Monday, 22 June 2009

Tentatively stepping forward

I wonder if sometime in the future whether Wednesday 17th June 2009 will be forgotten or whether it is a date that M and I will remember forever.

We went to the local adoption agency information evening (we went before in Nov) and had a good long chat to adoptive parents who have been through the process. We also had a good talk to a social worker (SW), and came away with a registration form to fill in. Not to think about filling in, but to actually fill in.

We talked through the process with the SW and M got to understand more about the process - I've already done quite a bit of research. But we also got to ask questions and have an informal talk. The SW filled in a basic form, who we are, why we want to adopt, what sort of child/children we want to adopt, and what experience we have of children.

We've both always imagined having 2 children - I don't think we would have 3 because I am a middle child of 3, and I have severe middle child tendencies that it has taken me years to come to terms with. But we talked about adopting a sibling group (or should that be pair). We talked about learning difficulties - to which I said it would depend on the child and situation. And we talked about 'not babies'.

We went to the pub on the way home, to sit and reflect. And M said perhaps we should consider adopting a 3 or 4 year old, because we aren't getting 'our' baby, and this won't replace 'our' baby, but we will build our family. And the more I turn the thought over in my head, the more it makes sense. I don't know if I can explain it any better than 'it feels right' to be talking about adopting a child not a baby.

Friday, 12 June 2009

More talk...

I did have that conversation with the deputy last week. But I bottled it... and then I thought and realised that I needed to speak again, but wrote down what I needed to say. I printed it out and went to see him as soon as I arrived in school... he wasn't in his office, or the other twice that I tried before school. As I was teaching for the rest of the day I decided to leave it until another day and put the paper in my desk drawer.

During my third lesson I came across the piece of paper, and as I had a good friend in the classroom (as a support teacher) and I knew it would make her laugh I showed it to her. She read it, and then went to the door... 'I'll just take it down to him now'. Which made me cough and splutter, but in the end agreed it was probably easiest.

So she went, and give it to him, which made him worry, because he thought he'd done something wrong. She reassured him and said 'no, it was just that I needed to explain some things a little more'. And gave him my list, and then strolled back to my classroom.

The next time I saw the deputy it was whilst I was chatting to some pupils about their work, which he needed to know was sorted. So my first conversation after 'the list' was mundane and went something like 'C... has finished all her science'. The next one occured after school whilst I was chatting to friend who'd stolen the list and given it to him.
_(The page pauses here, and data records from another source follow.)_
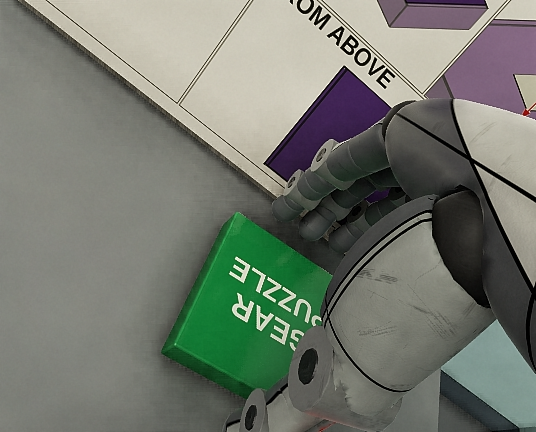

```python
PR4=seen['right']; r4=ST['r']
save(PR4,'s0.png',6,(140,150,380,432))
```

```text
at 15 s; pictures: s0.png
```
I asked if it was okay, he said yes - and not to forget his door is always open... (yes - but he's not always there!)

So my list...

M...
It was pointed out to me that I might have left out a few important points when I spoke to you...


1. I don’t expect sympathy ever – I do need sympathy sometimes, but I will always speak to the people who know how to support me best
2. I can deal with my life, in my way – it might not be the best way but it’s the only way I can cope.
3. I can be incredibly self-centred and want allowances to be made when things are tougher than normal.
4. I am angry about the situation and sometimes that anger is immense
5. My self-confidence has taken beating
6. I’m honest enough to admit to jealousy
7. The past 6 years of treatment have been beyond horrid and the time before treatment was not much better.
8. I have 3 different issues that make me infertile; the worst of these problems at the moment is causing me a lot of pain – and consequently when I spoke to the consultant last week I agreed to have hormone treatment for the next 6 months.
9. The 2nd of those issues means I that I don’t do well with too many hormones – and by not well I may randomly end up in tears or raging.
10. I am a mess 90% of the time when I am not teaching – it’s why I mope around unless I am feeling particularly motivated.
11. It is not in my plans to be a ‘career teacher’. I love teaching and I don't want to leave my classroom to be a manager anytime soon.